There are happy times here and there throughout too. Low talks of a close family, which included her grandmother and uncles nearby. Despite her trousers and independent ways, Ann Marie has several eager suitors and marriage proposals. She enjoys dating and socializing, going to dances and movies, but tells them all up front that she's not interested in marrying. But she finally does marry, after a few years of teaching, and after her parents have lost the ranch. Sadly, at least according to her narrative, she says nothing of love, although there are two children before her husband goes off to serve in WWII, as does her brother.

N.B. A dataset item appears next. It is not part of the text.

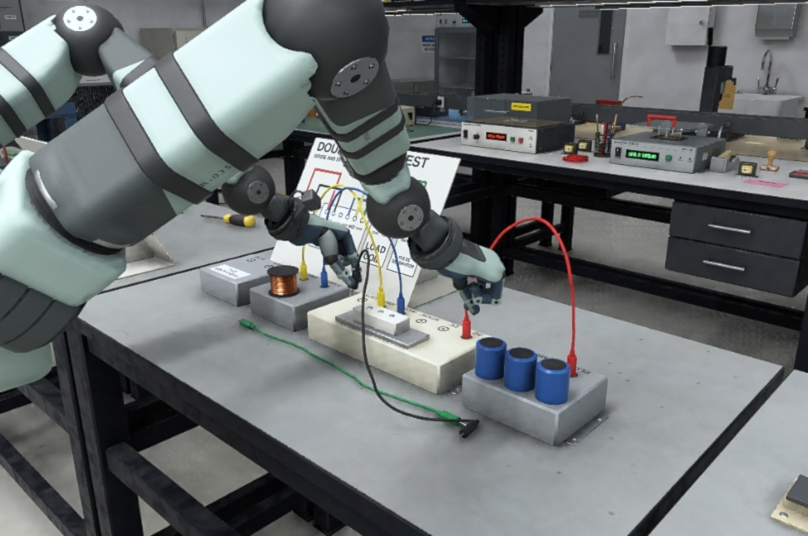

DUST BOWL DIARY is a fascinating peep into the past, which often called up stories told by my mother, who also got through college during the Depression years via scholarships and jobs. I also thought of another marvelous memoir called MY OWN TWO FEET, by children's author Beverly Cleary, from that same generation. Low's book is, I think, a minor classic of its kind. I'm glad I read it. Highly recommended.

- Tim Bazzett, author of the memoir, REED CITY BOY. ( )
  TimBazzett | May 27, 2019 |
2194 Dust Bowl Diary, by Ann Marie Low (read 11 Mar 1989) This book is centered on a diary which the author began in 1927, when she was 15 and a farm girl in North Dakota and which she quit keeping in 1937. She worked very hard and lived in grinding poverty. I found reading this book quite an experience--she did get thru Jamestown (ND) College and then taught school. She fended off marriage proposals, and never in the book says a good word about the man she married--who was courting her thru the last years she was keeping the diary. He came to the area as an employee having to do with a CCC camp in the area of the author's father's farm. The July 1976 National Geographic has a story on her uncle Grover's farm. Her brother joined the Marine Corps in 1938 and years later killed himself. One of the guys who joined with him told of his experiences in a book called The Dyess Story. This is quite a book, unpretentious as it holds itself out to be. (On 27 July 2008 I read The Dyess Story and wrote my reaction to it and posted said note on LibraryThing.) ( )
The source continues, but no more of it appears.